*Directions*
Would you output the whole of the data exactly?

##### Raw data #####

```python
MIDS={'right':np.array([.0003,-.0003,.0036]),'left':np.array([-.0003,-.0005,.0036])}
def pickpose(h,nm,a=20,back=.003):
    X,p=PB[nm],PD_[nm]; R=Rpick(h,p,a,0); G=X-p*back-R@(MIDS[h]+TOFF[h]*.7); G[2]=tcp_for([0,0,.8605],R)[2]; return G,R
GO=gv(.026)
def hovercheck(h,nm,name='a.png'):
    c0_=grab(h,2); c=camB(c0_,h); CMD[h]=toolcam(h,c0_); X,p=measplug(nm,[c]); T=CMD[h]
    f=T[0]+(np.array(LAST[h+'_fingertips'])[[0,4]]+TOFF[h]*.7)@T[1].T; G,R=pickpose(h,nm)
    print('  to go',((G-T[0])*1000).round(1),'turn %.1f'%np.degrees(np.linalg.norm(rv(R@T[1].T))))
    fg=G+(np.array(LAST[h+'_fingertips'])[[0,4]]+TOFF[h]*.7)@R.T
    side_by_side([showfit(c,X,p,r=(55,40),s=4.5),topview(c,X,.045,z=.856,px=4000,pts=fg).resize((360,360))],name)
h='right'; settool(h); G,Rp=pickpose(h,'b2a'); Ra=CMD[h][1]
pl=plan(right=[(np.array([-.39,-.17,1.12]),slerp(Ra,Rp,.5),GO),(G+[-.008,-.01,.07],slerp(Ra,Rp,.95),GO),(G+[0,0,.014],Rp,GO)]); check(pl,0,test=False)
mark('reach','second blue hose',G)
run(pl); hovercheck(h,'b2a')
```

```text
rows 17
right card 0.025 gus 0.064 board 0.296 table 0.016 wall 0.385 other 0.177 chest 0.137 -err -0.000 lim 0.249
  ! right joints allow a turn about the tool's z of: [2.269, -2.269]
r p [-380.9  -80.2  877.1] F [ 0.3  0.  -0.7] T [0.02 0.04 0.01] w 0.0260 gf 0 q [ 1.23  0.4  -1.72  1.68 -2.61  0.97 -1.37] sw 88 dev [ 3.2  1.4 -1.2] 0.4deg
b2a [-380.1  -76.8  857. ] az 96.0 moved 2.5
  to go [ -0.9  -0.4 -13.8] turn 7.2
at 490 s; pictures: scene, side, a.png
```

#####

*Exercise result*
```python
MIDS={'right':np.array([.0003,-.0003,.0036]),'left':np.array([-.0003,-.0005,.0036])}
def pickpose(h,nm,a=20,back=.003):
    X,p=PB[nm],PD_[nm]; R=Rpick(h,p,a,0); G=X-p*back-R@(MIDS[h]+TOFF[h]*.7); G[2]=tcp_for([0,0,.8605],R)[2]; return G,R
GO=gv(.026)
def hovercheck(h,nm,name='a.png'):
    c0_=grab(h,2); c=camB(c0_,h); CMD[h]=toolcam(h,c0_); X,p=measplug(nm,[c]); T=CMD[h]
    f=T[0]+(np.array(LAST[h+'_fingertips'])[[0,4]]+TOFF[h]*.7)@T[1].T; G,R=pickpose(h,nm)
    print('  to go',((G-T[0])*1000).round(1),'turn %.1f'%np.degrees(np.linalg.norm(rv(R@T[1].T))))
    fg=G+(np.array(LAST[h+'_fingertips'])[[0,4]]+TOFF[h]*.7)@R.T
    side_by_side([showfit(c,X,p,r=(55,40),s=4.5),topview(c,X,.045,z=.856,px=4000,pts=fg).resize((360,360))],name)
h='right'; settool(h); G,Rp=pickpose(h,'b2a'); Ra=CMD[h][1]
pl=plan(right=[(np.array([-.39,-.17,1.12]),slerp(Ra,Rp,.5),GO),(G+[-.008,-.01,.07],slerp(Ra,Rp,.95),GO),(G+[0,0,.014],Rp,GO)]); check(pl,0,test=False)
mark('reach','second blue hose',G)
run(pl); hovercheck(h,'b2a')
```

```text
rows 17
right card 0.025 gus 0.064 board 0.296 table 0.016 wall 0.385 other 0.177 chest 0.137 -err -0.000 lim 0.249
  ! right joints allow a turn about the tool's z of: [2.269, -2.269]
r p [-380.9  -80.2  877.1] F [ 0.3  0.  -0.7] T [0.02 0.04 0.01] w 0.0260 gf 0 q [ 1.23  0.4  -1.72  1.68 -2.61  0.97 -1.37] sw 88 dev [ 3.2  1.4 -1.2] 0.4deg
b2a [-380.1  -76.8  857. ] az 96.0 moved 2.5
  to go [ -0.9  -0.4 -13.8] turn 7.2
at 490 s; pictures: scene, side, a.png
```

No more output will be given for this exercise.